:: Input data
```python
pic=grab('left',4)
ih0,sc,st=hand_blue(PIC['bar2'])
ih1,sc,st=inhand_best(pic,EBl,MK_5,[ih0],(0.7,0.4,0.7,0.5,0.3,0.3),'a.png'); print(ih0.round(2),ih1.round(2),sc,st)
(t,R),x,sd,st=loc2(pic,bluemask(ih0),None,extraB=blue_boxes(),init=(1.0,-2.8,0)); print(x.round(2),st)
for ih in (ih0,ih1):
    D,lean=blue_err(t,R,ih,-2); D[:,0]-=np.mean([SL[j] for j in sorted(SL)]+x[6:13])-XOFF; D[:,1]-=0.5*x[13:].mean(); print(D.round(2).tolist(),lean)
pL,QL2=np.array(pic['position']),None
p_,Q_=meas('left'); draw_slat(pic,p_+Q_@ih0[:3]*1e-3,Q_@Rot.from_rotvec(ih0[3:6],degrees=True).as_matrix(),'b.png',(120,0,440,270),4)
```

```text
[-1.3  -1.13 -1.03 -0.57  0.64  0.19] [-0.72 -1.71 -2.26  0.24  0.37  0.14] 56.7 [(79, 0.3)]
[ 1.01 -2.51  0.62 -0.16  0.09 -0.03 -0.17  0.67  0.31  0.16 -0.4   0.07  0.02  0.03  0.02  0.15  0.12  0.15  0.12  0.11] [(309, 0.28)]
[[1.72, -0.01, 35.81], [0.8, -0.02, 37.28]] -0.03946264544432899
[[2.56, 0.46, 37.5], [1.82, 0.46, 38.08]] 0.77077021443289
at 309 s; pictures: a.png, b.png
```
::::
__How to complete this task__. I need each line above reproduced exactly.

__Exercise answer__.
```python
pic=grab('left',4)
ih0,sc,st=hand_blue(PIC['bar2'])
ih1,sc,st=inhand_best(pic,EBl,MK_5,[ih0],(0.7,0.4,0.7,0.5,0.3,0.3),'a.png'); print(ih0.round(2),ih1.round(2),sc,st)
(t,R),x,sd,st=loc2(pic,bluemask(ih0),None,extraB=blue_boxes(),init=(1.0,-2.8,0)); print(x.round(2),st)
for ih in (ih0,ih1):
    D,lean=blue_err(t,R,ih,-2); D[:,0]-=np.mean([SL[j] for j in sorted(SL)]+x[6:13])-XOFF; D[:,1]-=0.5*x[13:].mean(); print(D.round(2).tolist(),lean)
pL,QL2=np.array(pic['position']),None
p_,Q_=meas('left'); draw_slat(pic,p_+Q_@ih0[:3]*1e-3,Q_@Rot.from_rotvec(ih0[3:6],degrees=True).as_matrix(),'b.png',(120,0,440,270),4)
```

```text
[-1.3  -1.13 -1.03 -0.57  0.64  0.19] [-0.72 -1.71 -2.26  0.24  0.37  0.14] 56.7 [(79, 0.3)]
[ 1.01 -2.51  0.62 -0.16  0.09 -0.03 -0.17  0.67  0.31  0.16 -0.4   0.07  0.02  0.03  0.02  0.15  0.12  0.15  0.12  0.11] [(309, 0.28)]
[[1.72, -0.01, 35.81], [0.8, -0.02, 37.28]] -0.03946264544432899
[[2.56, 0.46, 37.5], [1.82, 0.46, 38.08]] 0.77077021443289
at 309 s; pictures: a.png, b.png
```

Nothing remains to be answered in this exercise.